Empathy as One of Literature’s “Goods”

If you pay attention to the digest news blurbs that flow around the Internet and clutter our mental worlds these days, you might have caught various announcements of studies that prove that readers of fiction rate very highly on “empathy scales.” These tests measure the ability of an individual to understand the feelings and attitudes of other people, broadly known as social acumen. We probably take this premise for granted over in the Liberal Arts building, which houses not just English but our sister departments in the Humanities (History, Modern and Classical Languages and Literatures, Philosophy). What’s interesting is that some of the studies use as a “control” a group of individuals who read more expository non-fiction than narrative fiction, and it turns out that “reading” in general does not cultivate empathy: readers of fiction scored much higher than readers of nonfiction in social acumen.
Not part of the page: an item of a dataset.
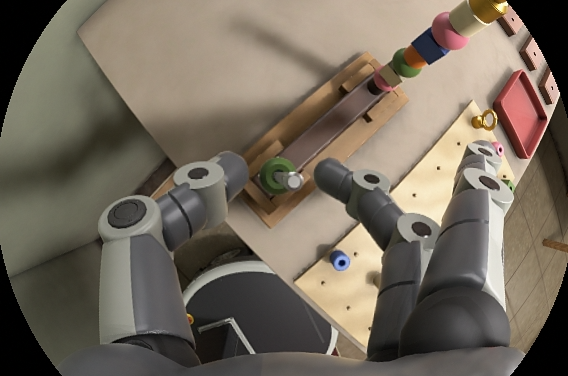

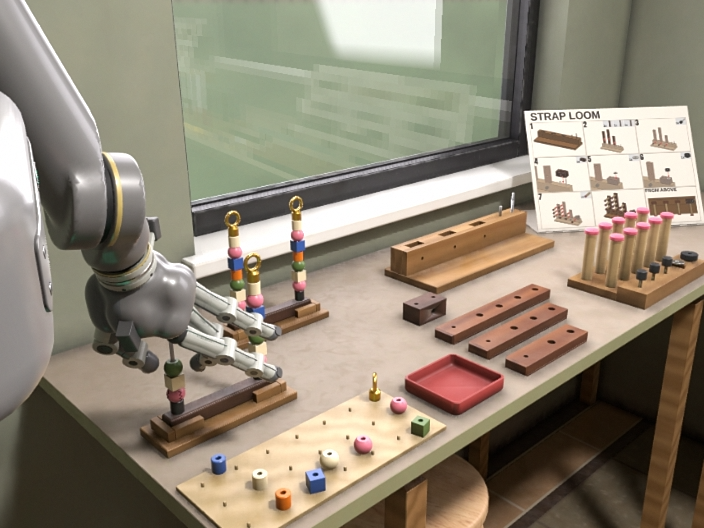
The studies were conducted by a team that allowed a psychologist, novelist, and literary theorist, Keith Oatley, to work with a cross-disciplinary team of scientists, headed by Raymond Mar, to design studies that attempt to account for the specific ways fiction cultivates empathy. (http://greatergood.berkeley.edu/article/item/chaning_our_minds). A key factor is apparently the ability to enter into a simulated world in a comprehensive way, to be “sucked into” a narrative, one of the fundamental pleasures of reading that so often draw us to the study of literature. And of course, many readers take a keen pleasure from engaging with the characters, who simulate—in admittedly dynamic, exaggerated, and intentionally distorted form, from time to time—the human beings about whom our brains are primed to be curious. The study found that nonfiction reading, generally lacking such a “peopled” environment, does not allow us to cultivate those social simulation skills to the same extent. (See, among many other papers, “Bookworms vs. Nerds,” 2006: http://www.yorku.ca/mar/papers.html).

While humanists typically respond to such studies with something like self-congratulation or utter mystification as to why one would need to study something so obvious, I’d argue we increasingly need a new vocabulary to describe the importance of reading literature. For example, to see the study as obvious might suggest we do not recognize how rare such sustained, absorptive attention is in our present cultural climate, which rather encourages rapid-fire response that tends to fall back on existing beliefs and values. Despite the theoretical access to a world-wide community dizzying in its diversity, we tend to fall back on the “like-minded” folks with whom we already share a system of values. Empathy—the real, hard, and life-changing kind that challenges what we know about ourselves—requires a certain courage, and literature has historically been a powerful tool in cultivating that courage.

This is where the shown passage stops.